In the early part of the eighteenth century, the number of soldiers' wives allowed to accompany a regiment varied from three to ten for each company, but the situation was regularized in 1800 when the Duke of York issued an order setting out that “His Royal Highness permits women, being the lawful wives of soldiers, to embark in the proportion of 6 to 100 men (Non-commissioned Officers included).”
9
This number is confirmed by orders issued for individual regiments. In 1801, for instance, the Corps of Riflemen published “Rules for the Soldiers' Wives,” which began, “The number of women allowed by Government to embark on service are six for every hundred men, inclusive of all Non-commissioned Officers' wives.

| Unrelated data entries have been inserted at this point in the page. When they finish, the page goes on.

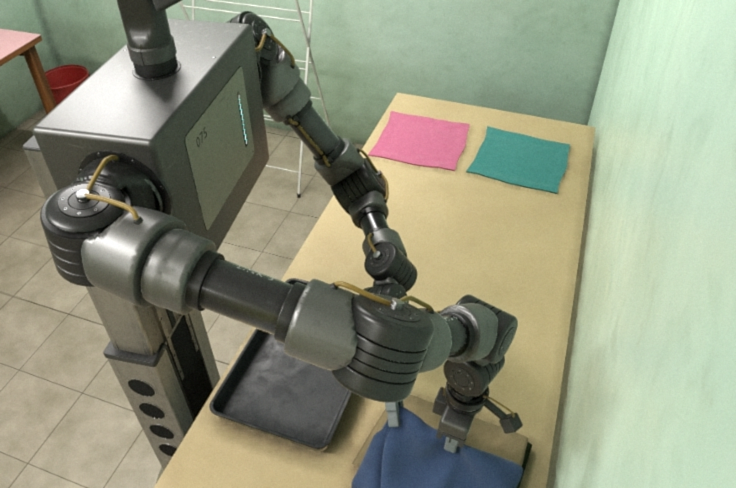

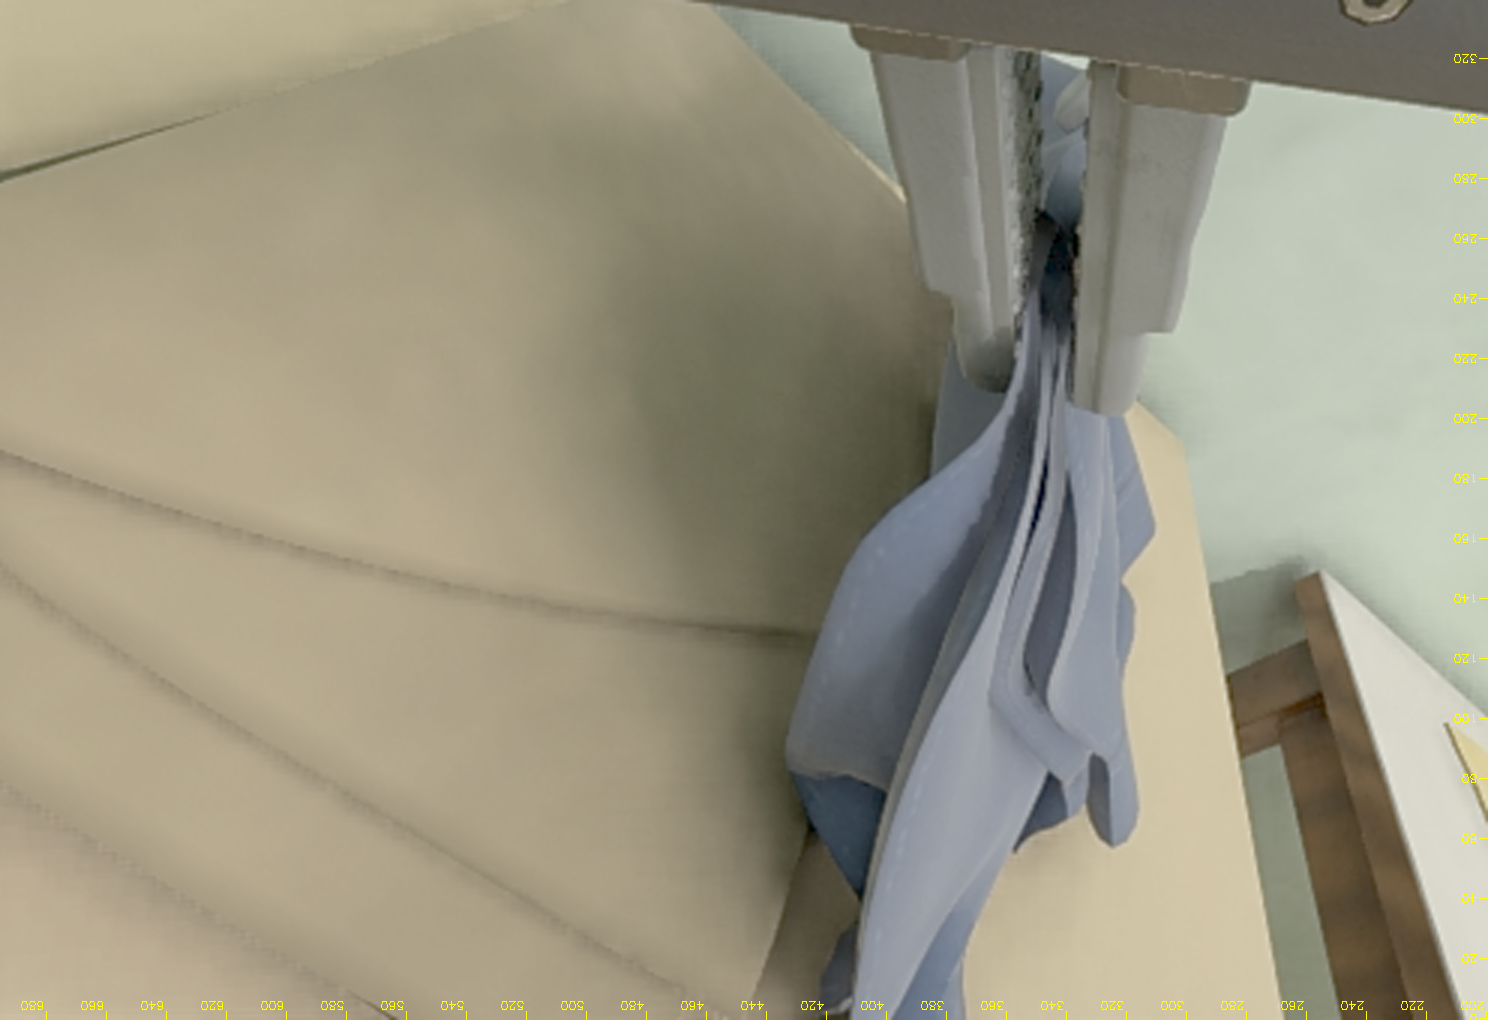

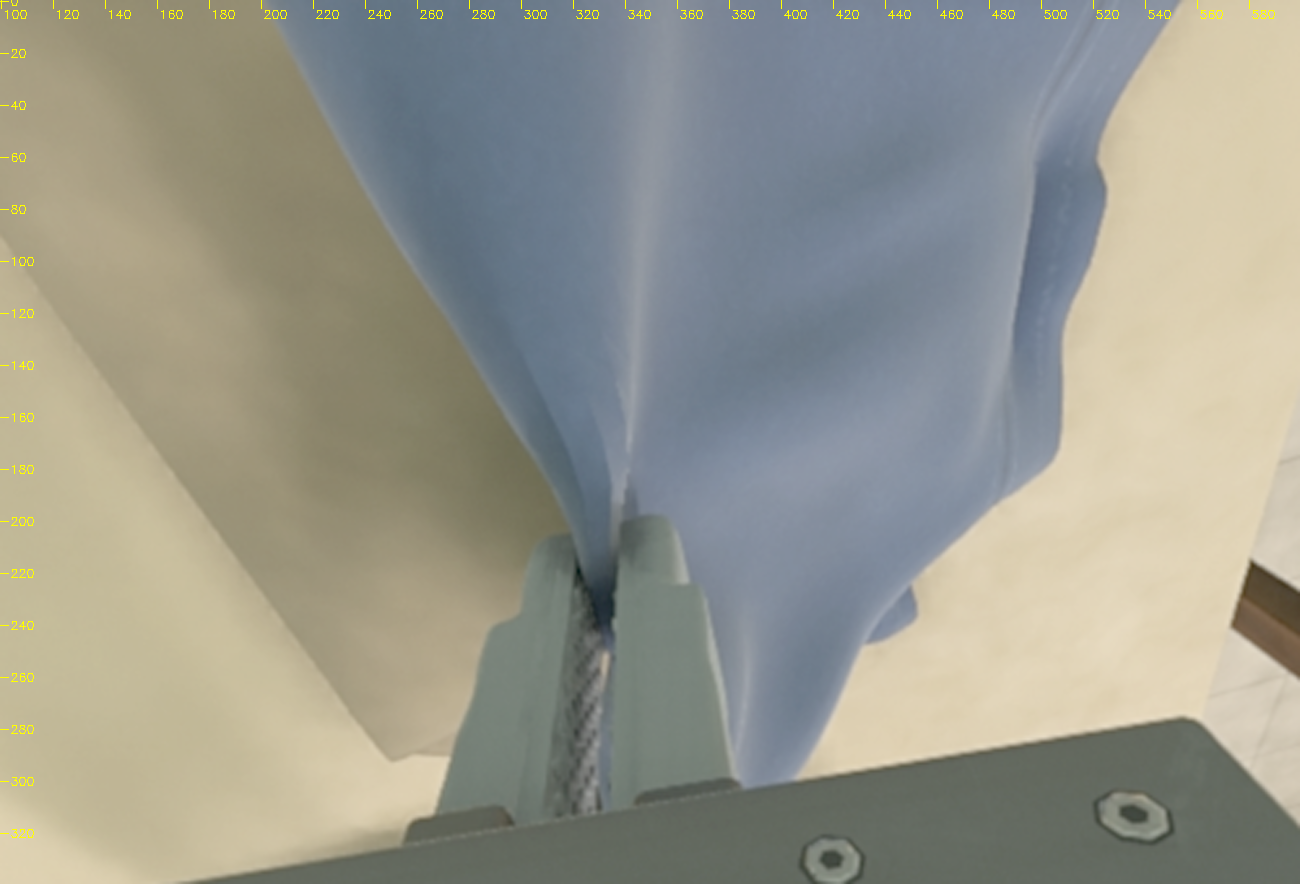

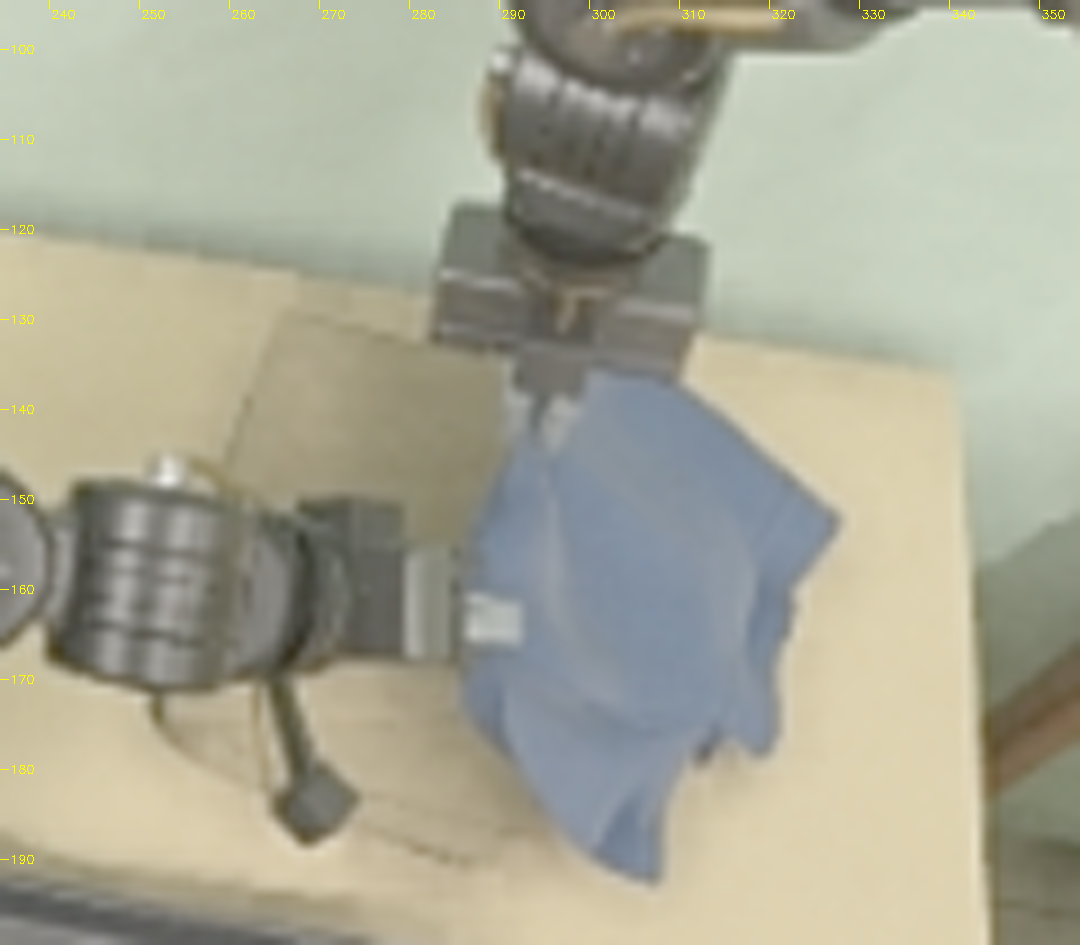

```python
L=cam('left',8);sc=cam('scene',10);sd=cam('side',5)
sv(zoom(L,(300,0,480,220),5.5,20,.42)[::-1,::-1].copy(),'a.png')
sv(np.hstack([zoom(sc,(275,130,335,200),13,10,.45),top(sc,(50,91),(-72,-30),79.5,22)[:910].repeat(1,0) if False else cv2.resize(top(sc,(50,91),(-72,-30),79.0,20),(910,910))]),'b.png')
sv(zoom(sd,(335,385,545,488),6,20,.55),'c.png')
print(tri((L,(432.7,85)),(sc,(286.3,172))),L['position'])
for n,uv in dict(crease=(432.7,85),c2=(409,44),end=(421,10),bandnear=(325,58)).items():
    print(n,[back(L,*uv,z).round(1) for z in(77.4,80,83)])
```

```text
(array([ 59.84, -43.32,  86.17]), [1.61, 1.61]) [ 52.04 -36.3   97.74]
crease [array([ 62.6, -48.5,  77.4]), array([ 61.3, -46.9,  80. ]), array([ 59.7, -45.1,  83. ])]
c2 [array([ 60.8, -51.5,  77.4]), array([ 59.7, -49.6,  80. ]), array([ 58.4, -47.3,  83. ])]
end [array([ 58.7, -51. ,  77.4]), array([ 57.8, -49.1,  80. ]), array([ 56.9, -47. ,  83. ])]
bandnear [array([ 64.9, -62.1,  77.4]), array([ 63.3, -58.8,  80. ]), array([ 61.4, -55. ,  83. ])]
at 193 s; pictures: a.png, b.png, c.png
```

This number is ample and indeed more than sufficient for a light corps. . . .”
10
In 1807, a General Order for troops destined for service on the Continent further specified that the wives should be carefully selected “as being of good character and having the inclination to render themselves useful; it is very desirable that those who have children should be left at home.”
11

There were about 4,500 wives with the army in Spain in December 1813, and memoirs of army officers who served under the Duke of Wellington in the Peninsular campaign suggest that the women had a hard time.
12
They were subject to army discipline and punishment, suffered from exposure and hunger, and gained a reputation for plundering on and off the battlefield. Like their husbands, they were exposed to enemy attack. However, as they were in such short supply, the women were never likely to remain widows for long if their husbands were killed. Lieutenant William Gratton noted that “when a married man was shot, and his wife was a capable and desirable person, she would receive half a dozen proposals before her husband was 48 hours in the grave.”
13

Much less is known about wives at sea than is known about army wives, and the evidence we have is fragmentary. In the Public Record Office in London are twelve private journals by a young Irish physician named Leonard Gillespie, which provide a vivid insight into life on a small warship. Gillespie was appointed surgeon of the 16-gun sloop
Racehorse
in August 1787, and he spent the next three and a half years on the ship as she patrolled up and down the east coast of Britain, impressing seamen and chasing smugglers. Women mostly feature in his journal when the
Racehorse
is in port. In December 1787, for instance, the sloop was anchored at the Nore, and he recorded the presence of four prostitutes on board. They had infected several members of the crew with venereal disease, “yet these women are seemingly well in health, are in good spirits and having been turned over from their first paramours are entertained by others who seem to remain unaffected by any syphilitic complaints.”